Effect of NaCl on gel mechanical behavior of bovine serum albumin–soy protein blends

Abstract

Soy protein gels are widely used in the food industry but have weak structures, even at high concentrations, limiting their functionality. This study explored how blending bovine serum albumin (BSA) with soy protein isolate (SPI) at different ratios and NaCl concentrations affects rheology, mechanical properties, water-holding capacity (WHC), and microstructure. Protein profile and particle size analyses revealed that moderate NaCl concentrations (50 mM) enhanced protein aggregation by reducing electrostatic repulsion and exposing reactive sites essential for gel network formation. Textural analysis confirmed that BSA-dominant gels exhibited higher hardness, springiness, and chewiness, whereas SPI-dominant gels formed weaker networks. At a 7:3 BSA: SPI ratio with 50 mM NaCl, gel hardness increased 1.4-fold higher than the no-NaCl control, reaching a peak of 5142 g. However, increasing NaCl to 100 mM caused over-aggregation and structural heterogeneity, reducing WHC by 8 % (from 95.2 % to 87.3 %) in pure BSA gels.
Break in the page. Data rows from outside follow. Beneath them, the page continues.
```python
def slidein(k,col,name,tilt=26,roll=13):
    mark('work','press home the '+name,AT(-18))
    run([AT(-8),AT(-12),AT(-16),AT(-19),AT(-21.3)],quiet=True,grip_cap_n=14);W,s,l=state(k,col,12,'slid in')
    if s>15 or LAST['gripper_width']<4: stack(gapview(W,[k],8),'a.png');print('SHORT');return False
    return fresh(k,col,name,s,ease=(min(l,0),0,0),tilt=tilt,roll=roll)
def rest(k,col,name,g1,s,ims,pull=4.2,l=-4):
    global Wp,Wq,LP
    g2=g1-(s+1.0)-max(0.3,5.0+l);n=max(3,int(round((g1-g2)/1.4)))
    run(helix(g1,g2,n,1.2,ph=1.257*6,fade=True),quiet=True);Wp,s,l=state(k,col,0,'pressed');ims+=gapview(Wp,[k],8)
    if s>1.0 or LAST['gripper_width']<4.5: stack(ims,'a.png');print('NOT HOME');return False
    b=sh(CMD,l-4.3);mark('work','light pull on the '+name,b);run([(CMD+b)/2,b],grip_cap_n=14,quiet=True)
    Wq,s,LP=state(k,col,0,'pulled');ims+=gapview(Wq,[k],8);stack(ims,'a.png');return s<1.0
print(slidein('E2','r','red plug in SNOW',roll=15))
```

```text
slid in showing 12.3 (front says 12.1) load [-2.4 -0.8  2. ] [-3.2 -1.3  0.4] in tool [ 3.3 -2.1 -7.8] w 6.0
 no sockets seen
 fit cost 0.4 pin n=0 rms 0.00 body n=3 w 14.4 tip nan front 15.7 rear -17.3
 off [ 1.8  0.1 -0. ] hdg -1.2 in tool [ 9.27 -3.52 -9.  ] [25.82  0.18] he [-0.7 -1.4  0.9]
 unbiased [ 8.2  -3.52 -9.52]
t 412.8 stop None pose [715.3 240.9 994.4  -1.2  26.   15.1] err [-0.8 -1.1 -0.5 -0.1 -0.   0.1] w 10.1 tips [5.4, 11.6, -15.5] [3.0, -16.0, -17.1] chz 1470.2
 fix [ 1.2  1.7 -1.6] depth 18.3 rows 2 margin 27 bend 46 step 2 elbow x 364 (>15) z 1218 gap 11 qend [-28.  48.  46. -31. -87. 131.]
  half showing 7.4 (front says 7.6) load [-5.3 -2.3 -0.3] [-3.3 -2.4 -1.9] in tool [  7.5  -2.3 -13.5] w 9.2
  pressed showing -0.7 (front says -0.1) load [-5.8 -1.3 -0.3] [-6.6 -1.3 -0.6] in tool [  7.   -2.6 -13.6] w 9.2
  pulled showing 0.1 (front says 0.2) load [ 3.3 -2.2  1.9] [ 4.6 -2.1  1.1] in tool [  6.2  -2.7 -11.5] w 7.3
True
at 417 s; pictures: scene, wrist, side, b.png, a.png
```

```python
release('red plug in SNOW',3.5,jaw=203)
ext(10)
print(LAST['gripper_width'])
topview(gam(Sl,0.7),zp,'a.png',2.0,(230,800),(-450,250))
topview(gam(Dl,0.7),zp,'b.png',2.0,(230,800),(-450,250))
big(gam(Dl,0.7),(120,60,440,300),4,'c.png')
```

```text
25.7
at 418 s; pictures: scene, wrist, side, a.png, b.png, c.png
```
The sample structure with 7:3 BSA: SPI ratio and 100 mM NaCl maintained its strength and consistency, with the storage modulus (G') increasing 1.3-fold compared to BSA-only gels. This treatment achieved an optimal balance of protein interactions, network stability, and textural properties. Intermolecular force disruption experiments demonstrated that disulfide bonds and hydrophobic interactions dominated BSA-rich gels. In contrast, hydrogen bonding and electrostatic interactions played a more significant role in SPI-rich gels. These findings indicate that optimizing BSA: SPI ratios and NaCl concentrations can be applied to achieve the desirable gel texture, strength, and moisture retention, which can be used in developing tailored protein-based food systems.